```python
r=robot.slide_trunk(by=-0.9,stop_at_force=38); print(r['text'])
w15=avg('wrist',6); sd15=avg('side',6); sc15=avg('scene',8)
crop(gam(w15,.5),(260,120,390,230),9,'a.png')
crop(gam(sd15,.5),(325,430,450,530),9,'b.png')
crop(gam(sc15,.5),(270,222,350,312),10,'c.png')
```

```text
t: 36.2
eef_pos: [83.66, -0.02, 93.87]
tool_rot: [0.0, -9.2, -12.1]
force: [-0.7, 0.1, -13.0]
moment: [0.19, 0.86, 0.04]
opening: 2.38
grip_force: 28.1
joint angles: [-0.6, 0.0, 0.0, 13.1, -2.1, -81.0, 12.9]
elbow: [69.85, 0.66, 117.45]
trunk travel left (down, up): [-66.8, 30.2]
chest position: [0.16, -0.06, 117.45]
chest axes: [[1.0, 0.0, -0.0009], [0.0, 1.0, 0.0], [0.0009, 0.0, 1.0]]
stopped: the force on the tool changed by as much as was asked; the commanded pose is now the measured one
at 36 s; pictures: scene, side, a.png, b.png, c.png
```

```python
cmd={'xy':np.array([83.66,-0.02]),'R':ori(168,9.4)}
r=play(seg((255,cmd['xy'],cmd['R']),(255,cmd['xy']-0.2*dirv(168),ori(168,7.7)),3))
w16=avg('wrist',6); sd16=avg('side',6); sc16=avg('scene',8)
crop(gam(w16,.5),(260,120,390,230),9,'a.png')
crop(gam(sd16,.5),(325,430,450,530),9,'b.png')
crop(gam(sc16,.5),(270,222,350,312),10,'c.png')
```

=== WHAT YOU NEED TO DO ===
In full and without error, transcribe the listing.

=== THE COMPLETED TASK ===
```python
r=robot.slide_trunk(by=-0.9,stop_at_force=38); print(r['text'])
w15=avg('wrist',6); sd15=avg('side',6); sc15=avg('scene',8)
crop(gam(w15,.5),(260,120,390,230),9,'a.png')
crop(gam(sd15,.5),(325,430,450,530),9,'b.png')
crop(gam(sc15,.5),(270,222,350,312),10,'c.png')
```

```text
t: 36.2
eef_pos: [83.66, -0.02, 93.87]
tool_rot: [0.0, -9.2, -12.1]
force: [-0.7, 0.1, -13.0]
moment: [0.19, 0.86, 0.04]
opening: 2.38
grip_force: 28.1
joint angles: [-0.6, 0.0, 0.0, 13.1, -2.1, -81.0, 12.9]
elbow: [69.85, 0.66, 117.45]
trunk travel left (down, up): [-66.8, 30.2]
chest position: [0.16, -0.06, 117.45]
chest axes: [[1.0, 0.0, -0.0009], [0.0, 1.0, 0.0], [0.0009, 0.0, 1.0]]
stopped: the force on the tool changed by as much as was asked; the commanded pose is now the measured one
at 36 s; pictures: scene, side, a.png, b.png, c.png
```

```python
cmd={'xy':np.array([83.66,-0.02]),'R':ori(168,9.4)}
r=play(seg((255,cmd['xy'],cmd['R']),(255,cmd['xy']-0.2*dirv(168),ori(168,7.7)),3))
w16=avg('wrist',6); sd16=avg('side',6); sc16=avg('scene',8)
crop(gam(w16,.5),(260,120,390,230),9,'a.png')
crop(gam(sd16,.5),(325,430,450,530),9,'b.png')
crop(gam(sc16,.5),(270,222,350,312),10,'c.png')
```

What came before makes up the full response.